Friday, 23 August 2013

What Maisie Knew.




Director:
Scott McGehee, David Siegel 

Country:
USA

Year:
2012

Running Time:
93 mins

Principle Cast:
Julianne Moore
Susanna

Steve Coogan
Beale

Onata Aprile
Maisie Elizabeth Beale

Alexander Skarsgard
Lincoln

Joanna Vanderham
Margo





Some people don’t deserve children! And that definitely includes Susanna, a fifty something rock and roll star who dresses like underage trailer trash and still thinks she can cut it sexually and on the road, and her husband Beale a charming, slightly sleazy art dealer. Both of these rich ‘Manhattanites’ hate one another and certainly do not take their responsibilities seriously when it comes to bringing up their seven-year-old daughter Maisie. When these two get an acrimonious divorce Maisie gets shared between them, but generally gets left in the care of each of their new partners, ex-nanny Margo and bar man Lincoln and its left to this young child to make decision’s well beyond her age.

The film has been adapted from a Henry James novel that was first published in 1897 and has been transposed to modern day New York City. This relationship drama, made for adult audiences, is seen thru the eyes of a child and even some of Giles Nuttgens cinematography is shot from Maisie’s eye level.



Following the film at the EIFF a short Q&A was conducted with Perthshire born Joanna Vanderham last seen in Stephan Poliakoff’s highly acclaimed TV Drama series Dancing on the Edge. She explained that she was contacted by her agent whilst filming in Glasgow and told that she was wanted for a part in a film that was to be made in America. Within a very short space of time she found herself in New York playing Margo in her first full-length feature film. The part, which was not necessarily written for someone with a Scottish accent, stretched her emotional acting ability. She went on to tell us that it was very special working with the talented Onata Aprile, who because of her age had restricted working hours.

 
Joanna Venderham takes part in the Q&A.

One can’t help but ask how a young girl could be so level headed when she has spent her first seven years parented by a pair of obnoxious and unlikable people. But the directors, with the help of a tremendous cast pull it off. There are times in the film when you, the audience, truly worry for the safety of a young child and the film would have been even more heart rendering if the character of Maisie had not stood up so well, tackling her hardships with such strength and fortitude.  Which I must admit is down to the brilliant acting of Onata Aprile who I believe has a very bright future. 

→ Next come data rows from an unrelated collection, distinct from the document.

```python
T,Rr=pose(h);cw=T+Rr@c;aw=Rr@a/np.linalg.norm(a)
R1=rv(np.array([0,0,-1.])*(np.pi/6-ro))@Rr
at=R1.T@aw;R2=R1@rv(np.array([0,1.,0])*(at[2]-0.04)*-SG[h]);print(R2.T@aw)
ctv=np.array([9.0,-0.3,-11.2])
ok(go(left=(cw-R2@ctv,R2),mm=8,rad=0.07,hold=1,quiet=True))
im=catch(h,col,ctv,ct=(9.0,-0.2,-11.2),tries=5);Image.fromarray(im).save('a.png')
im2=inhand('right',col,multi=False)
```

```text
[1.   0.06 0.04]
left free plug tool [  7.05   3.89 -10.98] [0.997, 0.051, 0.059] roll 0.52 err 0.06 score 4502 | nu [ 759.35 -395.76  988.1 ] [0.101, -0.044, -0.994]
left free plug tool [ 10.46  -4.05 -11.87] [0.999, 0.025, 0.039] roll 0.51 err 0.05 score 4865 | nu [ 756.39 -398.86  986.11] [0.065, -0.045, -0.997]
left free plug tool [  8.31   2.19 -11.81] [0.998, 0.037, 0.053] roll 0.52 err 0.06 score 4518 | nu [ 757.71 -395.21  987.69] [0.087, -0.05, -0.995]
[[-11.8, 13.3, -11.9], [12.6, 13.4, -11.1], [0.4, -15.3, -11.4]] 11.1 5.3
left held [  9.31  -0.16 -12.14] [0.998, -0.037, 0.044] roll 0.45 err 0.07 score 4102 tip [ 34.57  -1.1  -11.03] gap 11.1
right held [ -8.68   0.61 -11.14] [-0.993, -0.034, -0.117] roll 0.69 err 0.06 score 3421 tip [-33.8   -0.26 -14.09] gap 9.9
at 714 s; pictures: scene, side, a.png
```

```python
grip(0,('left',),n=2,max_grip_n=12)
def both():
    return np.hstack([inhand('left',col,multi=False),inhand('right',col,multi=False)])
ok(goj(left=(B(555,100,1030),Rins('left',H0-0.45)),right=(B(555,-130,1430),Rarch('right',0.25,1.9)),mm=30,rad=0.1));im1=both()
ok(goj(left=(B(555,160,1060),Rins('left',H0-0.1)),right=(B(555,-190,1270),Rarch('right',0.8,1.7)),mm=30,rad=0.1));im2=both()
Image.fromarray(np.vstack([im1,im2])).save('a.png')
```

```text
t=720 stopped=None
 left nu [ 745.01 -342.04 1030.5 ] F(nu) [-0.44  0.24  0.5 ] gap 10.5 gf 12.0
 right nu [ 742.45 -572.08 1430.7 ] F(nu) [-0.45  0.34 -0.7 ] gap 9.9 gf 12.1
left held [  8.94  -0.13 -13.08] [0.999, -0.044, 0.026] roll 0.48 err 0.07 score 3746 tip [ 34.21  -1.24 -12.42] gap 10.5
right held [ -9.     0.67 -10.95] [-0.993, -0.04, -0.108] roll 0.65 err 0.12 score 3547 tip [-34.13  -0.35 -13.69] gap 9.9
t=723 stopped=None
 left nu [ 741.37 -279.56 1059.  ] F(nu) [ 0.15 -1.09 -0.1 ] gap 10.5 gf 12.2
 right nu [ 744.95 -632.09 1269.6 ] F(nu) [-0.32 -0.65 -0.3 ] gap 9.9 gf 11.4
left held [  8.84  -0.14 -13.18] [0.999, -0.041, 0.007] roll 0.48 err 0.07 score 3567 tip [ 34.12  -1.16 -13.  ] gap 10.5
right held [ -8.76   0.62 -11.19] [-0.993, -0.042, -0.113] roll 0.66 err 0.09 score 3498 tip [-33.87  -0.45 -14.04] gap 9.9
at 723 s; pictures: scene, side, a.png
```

Wednesday, 20 February 2013

The Look of Love.

Paul Raymond.

Soho is an area in London’s West End that is quite nostalgic for me. In the early summer of 1965 exams had just finished and talk was of leaving school and getting out into the world to earn your living, in a climate of full employment. But before friends parted company for what was probable the last time it was decided to arrange a day out in what was the most sleaziest part of our capital city, an area that attracted allsorts even a ‘no it all’ group of schoolboys. In this truly vibrant area you would encounter young, and not so young, women hanging out of windows and doorway’s attempting to entice a randy group of young schoolboys to part with their pocket money, these wonderful ladies were kindly offering to do what they could to improve our minimal sexual experiences! Needless to say these kind offers were not taken up. But after being offered a group discount, well it was the middle of the afternoon; it was decided to visit what was fondly known in the parlance of the day as a strip joint.  It consisted of a small stage, some rows of uncomfortable chairs, mainly frequented by some dubious looking gentleman in cloth caps and long overcoats, and a small unlicensed tea and coffee bar at the rear where we sat with the girls while they waited to take there turn on the stage and remove a good portion of their skimpy garments to what seemed an endless recording of Roger Millers King of the Road. Incidentally you will not be surprised to learn that we had a great time, not because we got to look at naked ladies but it was the terrific banter we had with the girls who turned out to be not much older than we were. When the first stripper returned to the stage most of us took our leave, not wanting too much of a good thing! In December of the same year on a night out in Leicester Square, for a few drinks and something to eat, I met my future wife.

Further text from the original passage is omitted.